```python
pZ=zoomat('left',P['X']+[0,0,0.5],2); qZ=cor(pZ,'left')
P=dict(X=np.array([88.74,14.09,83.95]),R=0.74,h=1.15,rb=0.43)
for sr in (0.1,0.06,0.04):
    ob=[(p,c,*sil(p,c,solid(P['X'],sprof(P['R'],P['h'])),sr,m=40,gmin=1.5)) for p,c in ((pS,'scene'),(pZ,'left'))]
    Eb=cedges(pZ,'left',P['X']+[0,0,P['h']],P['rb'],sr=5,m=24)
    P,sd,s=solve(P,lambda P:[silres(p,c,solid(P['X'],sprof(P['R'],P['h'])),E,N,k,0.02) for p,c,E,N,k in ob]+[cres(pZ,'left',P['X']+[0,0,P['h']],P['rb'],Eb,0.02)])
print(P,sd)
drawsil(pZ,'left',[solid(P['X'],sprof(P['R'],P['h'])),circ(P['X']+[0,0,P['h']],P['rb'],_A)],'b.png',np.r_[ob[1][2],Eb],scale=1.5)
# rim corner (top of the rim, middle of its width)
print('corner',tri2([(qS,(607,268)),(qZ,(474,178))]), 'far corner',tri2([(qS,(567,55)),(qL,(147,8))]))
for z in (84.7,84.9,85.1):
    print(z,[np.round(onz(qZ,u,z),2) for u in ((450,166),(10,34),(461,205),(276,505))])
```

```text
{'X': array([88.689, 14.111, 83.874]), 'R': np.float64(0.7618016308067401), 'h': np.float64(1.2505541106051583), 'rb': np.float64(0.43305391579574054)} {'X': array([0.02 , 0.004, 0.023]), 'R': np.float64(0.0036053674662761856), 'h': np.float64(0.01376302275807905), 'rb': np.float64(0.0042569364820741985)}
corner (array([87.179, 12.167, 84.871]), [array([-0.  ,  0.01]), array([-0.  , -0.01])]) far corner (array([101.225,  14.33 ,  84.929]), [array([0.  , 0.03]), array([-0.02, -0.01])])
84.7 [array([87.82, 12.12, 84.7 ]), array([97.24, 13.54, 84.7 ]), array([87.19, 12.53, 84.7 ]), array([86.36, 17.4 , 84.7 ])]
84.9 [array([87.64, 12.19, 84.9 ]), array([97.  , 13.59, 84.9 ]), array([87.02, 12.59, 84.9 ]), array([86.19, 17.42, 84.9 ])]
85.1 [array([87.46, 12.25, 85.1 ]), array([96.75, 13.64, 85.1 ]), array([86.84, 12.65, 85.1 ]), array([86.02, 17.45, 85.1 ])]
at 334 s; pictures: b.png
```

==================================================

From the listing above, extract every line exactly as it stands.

```python
pZ=zoomat('left',P['X']+[0,0,0.5],2); qZ=cor(pZ,'left')
P=dict(X=np.array([88.74,14.09,83.95]),R=0.74,h=1.15,rb=0.43)
for sr in (0.1,0.06,0.04):
    ob=[(p,c,*sil(p,c,solid(P['X'],sprof(P['R'],P['h'])),sr,m=40,gmin=1.5)) for p,c in ((pS,'scene'),(pZ,'left'))]
    Eb=cedges(pZ,'left',P['X']+[0,0,P['h']],P['rb'],sr=5,m=24)
    P,sd,s=solve(P,lambda P:[silres(p,c,solid(P['X'],sprof(P['R'],P['h'])),E,N,k,0.02) for p,c,E,N,k in ob]+[cres(pZ,'left',P['X']+[0,0,P['h']],P['rb'],Eb,0.02)])
print(P,sd)
drawsil(pZ,'left',[solid(P['X'],sprof(P['R'],P['h'])),circ(P['X']+[0,0,P['h']],P['rb'],_A)],'b.png',np.r_[ob[1][2],Eb],scale=1.5)
# rim corner (top of the rim, middle of its width)
print('corner',tri2([(qS,(607,268)),(qZ,(474,178))]), 'far corner',tri2([(qS,(567,55)),(qL,(147,8))]))
for z in (84.7,84.9,85.1):
    print(z,[np.round(onz(qZ,u,z),2) for u in ((450,166),(10,34),(461,205),(276,505))])
```

```text
{'X': array([88.689, 14.111, 83.874]), 'R': np.float64(0.7618016308067401), 'h': np.float64(1.2505541106051583), 'rb': np.float64(0.43305391579574054)} {'X': array([0.02 , 0.004, 0.023]), 'R': np.float64(0.0036053674662761856), 'h': np.float64(0.01376302275807905), 'rb': np.float64(0.0042569364820741985)}
corner (array([87.179, 12.167, 84.871]), [array([-0.  ,  0.01]), array([-0.  , -0.01])]) far corner (array([101.225,  14.33 ,  84.929]), [array([0.  , 0.03]), array([-0.02, -0.01])])
84.7 [array([87.82, 12.12, 84.7 ]), array([97.24, 13.54, 84.7 ]), array([87.19, 12.53, 84.7 ]), array([86.36, 17.4 , 84.7 ])]
84.9 [array([87.64, 12.19, 84.9 ]), array([97.  , 13.59, 84.9 ]), array([87.02, 12.59, 84.9 ]), array([86.19, 17.42, 84.9 ])]
85.1 [array([87.46, 12.25, 85.1 ]), array([96.75, 13.64, 85.1 ]), array([86.84, 12.65, 85.1 ]), array([86.02, 17.45, 85.1 ])]
at 334 s; pictures: b.png
```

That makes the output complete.